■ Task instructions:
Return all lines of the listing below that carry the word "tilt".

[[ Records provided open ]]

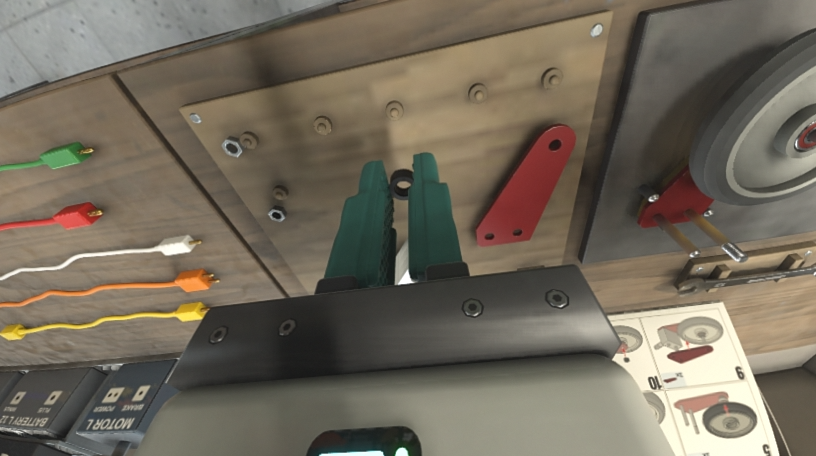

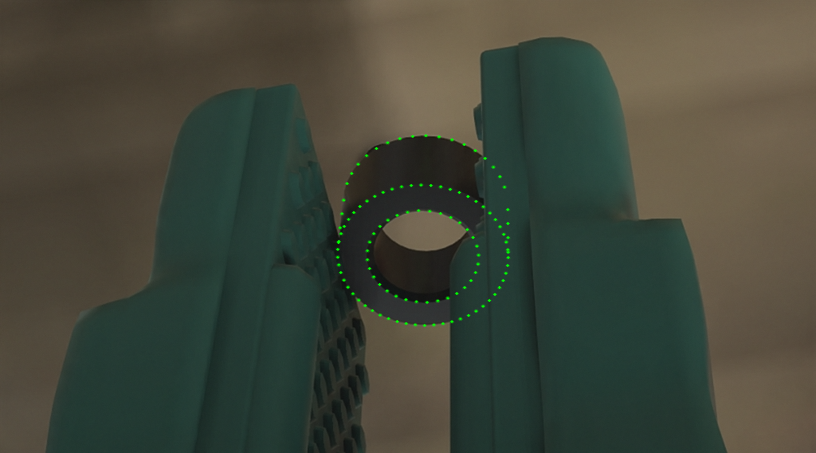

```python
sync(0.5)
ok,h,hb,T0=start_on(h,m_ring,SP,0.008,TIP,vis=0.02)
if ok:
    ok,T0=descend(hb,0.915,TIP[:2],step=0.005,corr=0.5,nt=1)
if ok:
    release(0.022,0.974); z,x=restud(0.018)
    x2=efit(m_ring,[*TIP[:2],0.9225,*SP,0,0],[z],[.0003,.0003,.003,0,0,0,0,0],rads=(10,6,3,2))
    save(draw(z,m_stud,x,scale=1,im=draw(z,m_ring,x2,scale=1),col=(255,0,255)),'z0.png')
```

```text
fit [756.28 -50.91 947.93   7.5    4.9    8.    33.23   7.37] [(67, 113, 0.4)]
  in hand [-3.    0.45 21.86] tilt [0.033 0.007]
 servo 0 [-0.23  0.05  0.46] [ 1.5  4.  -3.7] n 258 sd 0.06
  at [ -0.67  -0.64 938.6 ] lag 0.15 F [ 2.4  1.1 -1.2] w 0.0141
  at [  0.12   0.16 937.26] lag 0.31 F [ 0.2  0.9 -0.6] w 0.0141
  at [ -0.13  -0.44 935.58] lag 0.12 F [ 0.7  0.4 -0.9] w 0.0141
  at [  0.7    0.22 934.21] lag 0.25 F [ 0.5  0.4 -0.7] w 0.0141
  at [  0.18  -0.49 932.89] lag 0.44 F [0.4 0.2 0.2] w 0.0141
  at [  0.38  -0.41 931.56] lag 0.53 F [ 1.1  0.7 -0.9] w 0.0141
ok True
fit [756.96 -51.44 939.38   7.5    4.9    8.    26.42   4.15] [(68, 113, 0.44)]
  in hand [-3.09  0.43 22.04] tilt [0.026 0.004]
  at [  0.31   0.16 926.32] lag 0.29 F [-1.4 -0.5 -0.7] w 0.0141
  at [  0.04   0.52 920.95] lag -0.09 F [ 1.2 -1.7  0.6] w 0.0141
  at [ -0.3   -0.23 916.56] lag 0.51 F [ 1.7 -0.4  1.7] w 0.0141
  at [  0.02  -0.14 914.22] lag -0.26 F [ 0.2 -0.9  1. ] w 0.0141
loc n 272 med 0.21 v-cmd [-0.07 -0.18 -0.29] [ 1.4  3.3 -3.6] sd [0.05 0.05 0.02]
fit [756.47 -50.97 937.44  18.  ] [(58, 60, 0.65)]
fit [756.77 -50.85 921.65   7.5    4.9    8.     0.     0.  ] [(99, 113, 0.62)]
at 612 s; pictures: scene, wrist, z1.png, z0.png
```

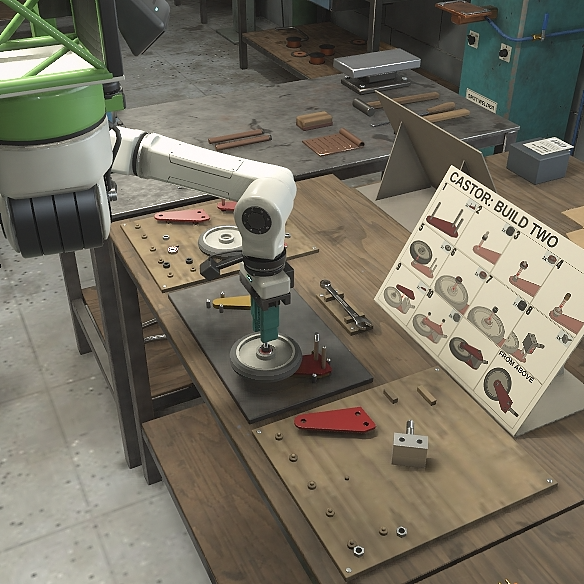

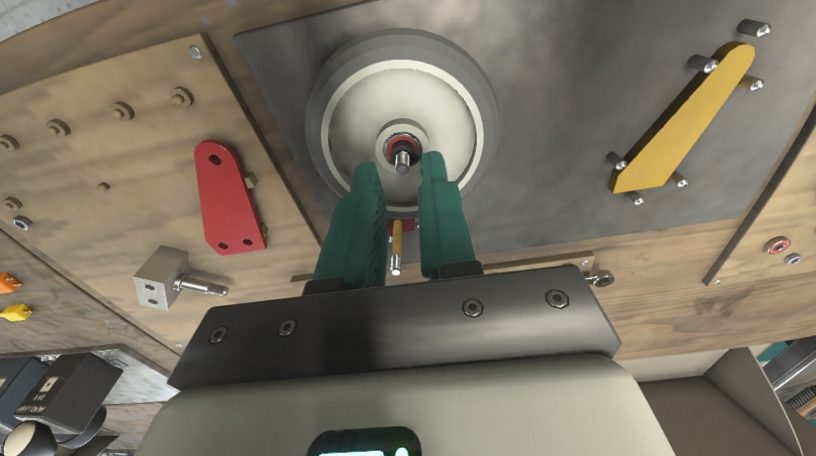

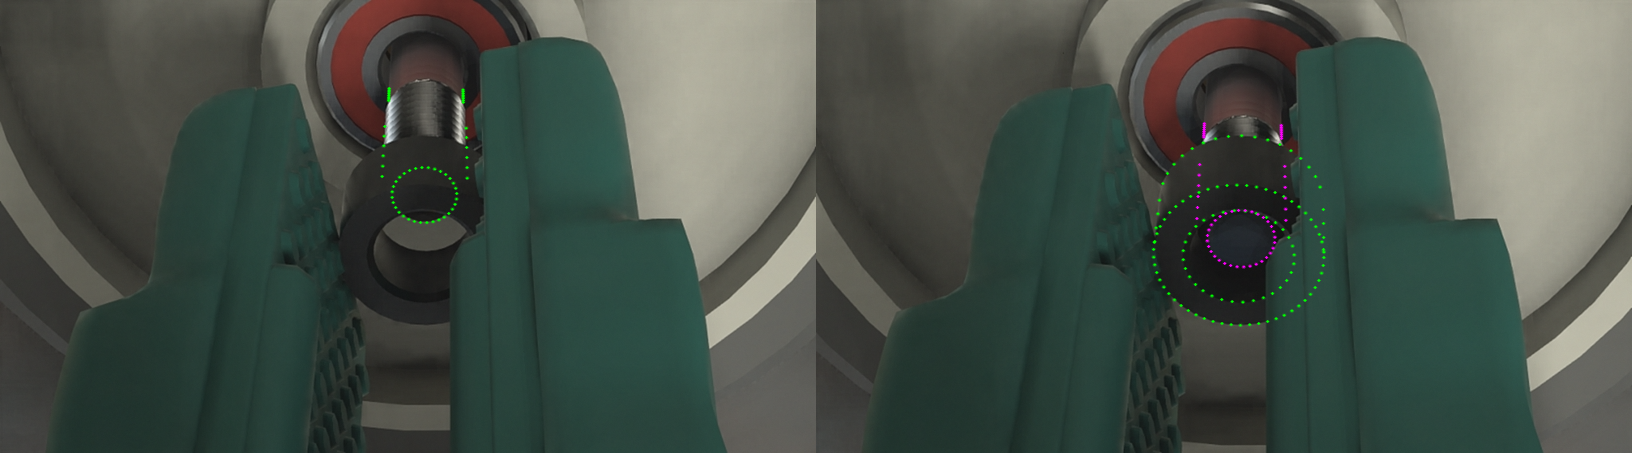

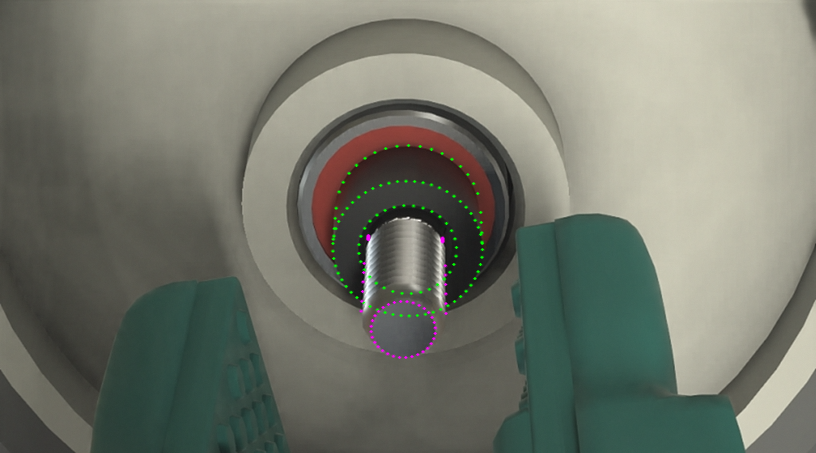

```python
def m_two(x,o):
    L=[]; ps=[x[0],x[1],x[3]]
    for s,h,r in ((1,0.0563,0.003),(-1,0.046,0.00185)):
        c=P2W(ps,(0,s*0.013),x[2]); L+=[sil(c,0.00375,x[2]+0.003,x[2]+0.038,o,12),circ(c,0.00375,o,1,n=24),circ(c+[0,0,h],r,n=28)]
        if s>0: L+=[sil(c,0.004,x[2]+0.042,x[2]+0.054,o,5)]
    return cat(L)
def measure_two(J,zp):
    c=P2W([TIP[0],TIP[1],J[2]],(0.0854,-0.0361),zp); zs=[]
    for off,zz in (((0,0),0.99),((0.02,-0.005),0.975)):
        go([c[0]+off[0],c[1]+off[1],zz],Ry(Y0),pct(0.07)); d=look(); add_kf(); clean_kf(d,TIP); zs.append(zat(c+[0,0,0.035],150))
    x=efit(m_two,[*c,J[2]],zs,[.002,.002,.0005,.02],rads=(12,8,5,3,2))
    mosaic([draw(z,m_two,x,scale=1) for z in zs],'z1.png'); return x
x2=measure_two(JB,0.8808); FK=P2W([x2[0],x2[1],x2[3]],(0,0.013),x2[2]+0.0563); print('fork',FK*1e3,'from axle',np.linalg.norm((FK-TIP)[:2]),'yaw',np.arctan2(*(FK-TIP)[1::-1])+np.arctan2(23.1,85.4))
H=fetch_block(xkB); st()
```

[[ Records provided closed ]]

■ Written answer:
  in hand [-3.    0.45 21.86] tilt [0.033 0.007]
  in hand [-3.09  0.43 22.04] tilt [0.026 0.004]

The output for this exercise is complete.